Kinley was a professional engineer and served as president of the family foundry and engineering company in Lunenburg for over 50 years. He also served as president of various trade associations, was heavily involved in environmental activities, chaired the Bluenose Atlantic Coastal Action Program, and was the Canadian member of the Duke of Edinburgh's first study conference. In 2002, he was appointed a member of the Order of Nova Scotia and awarded the Queen Elizabeth II Golden Jubilee Medal.
Myra Ava Freeman was born in Saint John, New Brunswick, and graduated from Dalhousie University with a Bachelor of Arts and a Bachelor of Education. While teaching in the Halifax District and the Halifax Regional School Boards, she served on numerous boards and foundations in the community.
She was appointed Lieutenant Governor in 2000, notable because she was the first woman to hold the position in its 400-year history, and she was the first Jewish Lieutenant Governor in Canada.
With the introduction of the Order of Nova Scotia in 2002, she became its first chancellor. In 2002, she was awarded the Queen Elizabeth II Golden Jubilee Medal and in 2008, she was appointed member of the Order of Canada.
While Lieutenant Governor she was appointed as the Honorary Captain (Navy) to Maritime Forces Atlantic in 2003, an appointment she held until 2015. For her distinguished service in this latter role, she was awarded the Meritorious Service Medal in 2012.
Born in Whitney Pier, Nova Scotia, The Hon. Mayann Francis was the first African Nova Scotian, and only the second woman to hold the position of Lieutenant Governor. She was also the first permanent female Director and CEO of the Nova Scotia Human Rights Commission, and the first woman to be appointed Ombudsman in Nova Scotia.
Prior to becoming Lieutenant Governor, Ms. Francis earned a Masters Degree in Public Administration from New York University and went on to hold a number of senior positions in the private and public sectors in both the U.S. and Canada. She also worked on a variety of projects in Canada, the United States and overseas and served on numerous boards.

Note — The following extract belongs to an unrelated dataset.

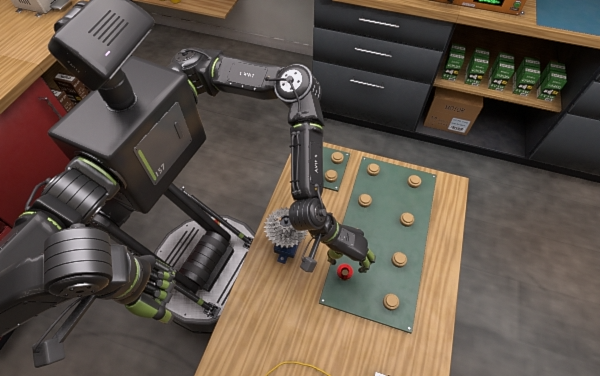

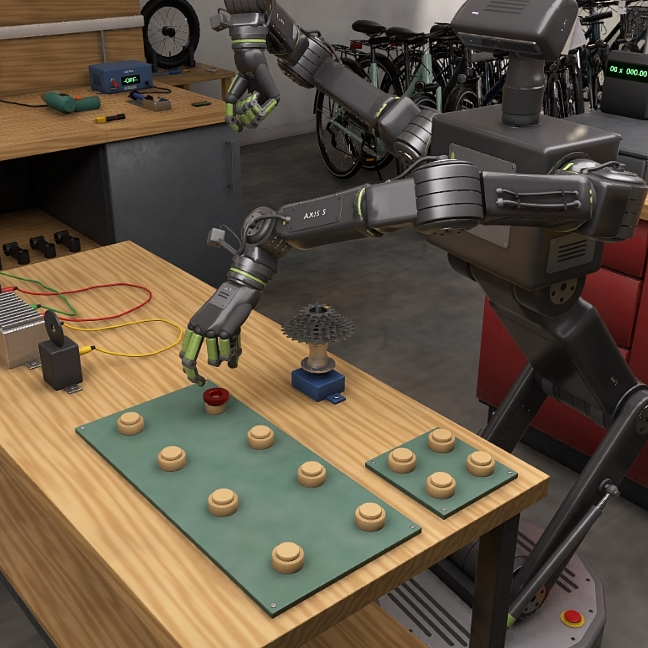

In 2008, Ms. Francis was awarded an Honorary Doctorate in Humane Letters from Mount Saint Vincent University. From 2008-2012 she was Honorary Lieutenant Colonel of 3 Intelligence Company. In 2010, the University of the West Indies awarded her the Luminary Award in recognition of her public service and outstanding citizenship.
John James Grant was installed as the 32nd Lieutenant Governor of Nova Scotia on April 12, 2012.

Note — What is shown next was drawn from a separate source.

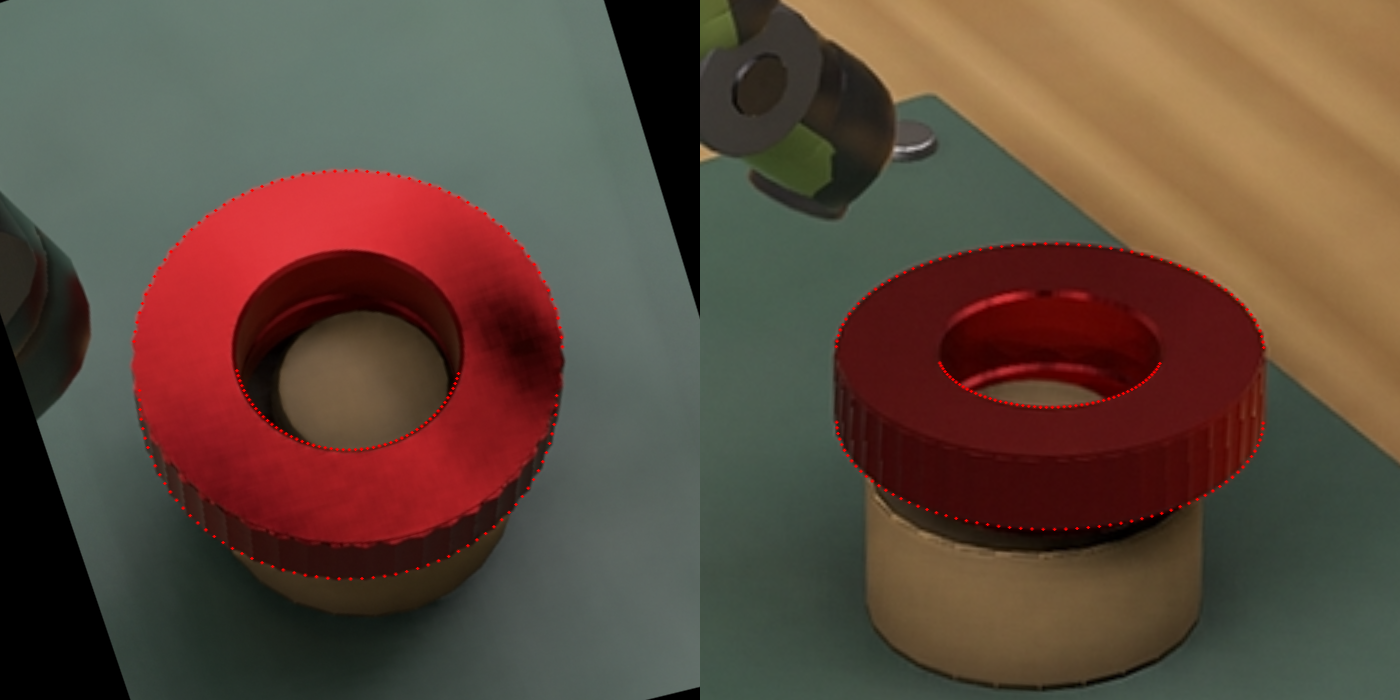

Born in New Glasgow, Brigadier-General The Hon. John James Grant Honour graduated from Mount Allison University with a Bachelor of Commerce degree and earned the designation as a Registered Industrial Accountant.

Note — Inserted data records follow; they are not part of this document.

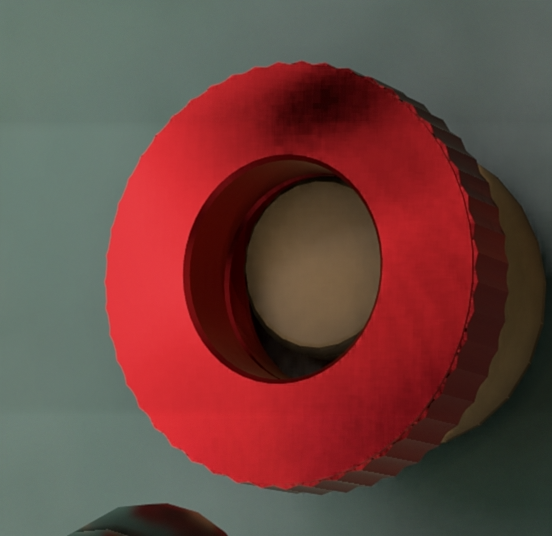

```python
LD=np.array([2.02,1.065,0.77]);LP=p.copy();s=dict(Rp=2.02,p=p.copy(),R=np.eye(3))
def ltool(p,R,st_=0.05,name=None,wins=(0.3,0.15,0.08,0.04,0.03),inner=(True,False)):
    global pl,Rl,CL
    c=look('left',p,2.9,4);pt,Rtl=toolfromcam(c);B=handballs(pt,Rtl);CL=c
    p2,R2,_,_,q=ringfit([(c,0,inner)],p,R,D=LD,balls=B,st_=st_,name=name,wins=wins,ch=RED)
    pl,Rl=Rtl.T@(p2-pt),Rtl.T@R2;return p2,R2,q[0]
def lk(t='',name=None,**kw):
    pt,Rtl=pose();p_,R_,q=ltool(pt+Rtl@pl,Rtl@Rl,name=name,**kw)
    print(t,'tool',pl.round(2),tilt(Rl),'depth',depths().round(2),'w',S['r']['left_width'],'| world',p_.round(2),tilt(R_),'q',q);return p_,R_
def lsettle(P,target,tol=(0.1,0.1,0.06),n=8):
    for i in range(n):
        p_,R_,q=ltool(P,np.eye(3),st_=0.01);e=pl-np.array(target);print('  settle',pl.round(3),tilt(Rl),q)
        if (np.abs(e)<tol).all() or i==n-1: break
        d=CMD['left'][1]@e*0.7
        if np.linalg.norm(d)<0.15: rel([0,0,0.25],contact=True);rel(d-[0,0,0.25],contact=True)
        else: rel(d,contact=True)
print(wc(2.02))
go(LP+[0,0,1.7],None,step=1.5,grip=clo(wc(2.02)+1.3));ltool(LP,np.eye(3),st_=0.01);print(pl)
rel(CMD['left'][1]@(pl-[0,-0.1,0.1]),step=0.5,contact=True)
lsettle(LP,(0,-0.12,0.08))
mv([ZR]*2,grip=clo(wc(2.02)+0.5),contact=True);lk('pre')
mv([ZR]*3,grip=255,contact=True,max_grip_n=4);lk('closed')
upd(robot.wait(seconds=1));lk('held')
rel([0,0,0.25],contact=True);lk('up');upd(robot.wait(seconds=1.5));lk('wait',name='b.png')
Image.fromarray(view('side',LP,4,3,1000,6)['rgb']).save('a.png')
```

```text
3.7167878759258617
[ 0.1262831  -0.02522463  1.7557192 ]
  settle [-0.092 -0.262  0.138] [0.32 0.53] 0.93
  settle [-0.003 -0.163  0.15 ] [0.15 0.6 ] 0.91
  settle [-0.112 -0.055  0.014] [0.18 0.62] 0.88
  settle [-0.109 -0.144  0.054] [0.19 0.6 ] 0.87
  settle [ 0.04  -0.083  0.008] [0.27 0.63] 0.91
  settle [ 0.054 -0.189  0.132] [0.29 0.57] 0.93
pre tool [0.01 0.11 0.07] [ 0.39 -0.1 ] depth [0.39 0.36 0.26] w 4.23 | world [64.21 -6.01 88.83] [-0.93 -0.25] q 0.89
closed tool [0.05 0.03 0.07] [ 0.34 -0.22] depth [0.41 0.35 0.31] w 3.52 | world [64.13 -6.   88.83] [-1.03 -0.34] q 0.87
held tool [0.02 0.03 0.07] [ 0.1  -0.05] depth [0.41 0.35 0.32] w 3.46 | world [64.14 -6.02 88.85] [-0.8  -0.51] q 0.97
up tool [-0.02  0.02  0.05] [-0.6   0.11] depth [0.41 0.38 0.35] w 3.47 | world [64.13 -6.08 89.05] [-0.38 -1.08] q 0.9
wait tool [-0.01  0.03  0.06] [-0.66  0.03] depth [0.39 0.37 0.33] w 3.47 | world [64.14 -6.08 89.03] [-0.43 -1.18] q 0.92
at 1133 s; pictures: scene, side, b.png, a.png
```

In addition to an active business life as co-owner of J.J. Grant Ltd Castle Building Centre, Brigadier-General Grant was a long serving member of Her Majesty’s Canadian Forces. Rising to the rank of Brigadier-General, he served in his final positions as Commander of Atlantic Militia Area and then as Chief of Staff Reserves for the Canadian Army.
In 1979, he was appointed an Officer of the Order of Military Merit and was subsequently promoted to Commander of the Order. Following his retirement from the Canadian Forces he went on to serve as Honorary Lieutenant Colonel of both the 1st Battalion, The Nova Scotia Highlanders (North) and the 2nd Battalion, The Nova Scotia Highlanders (Cape Breton).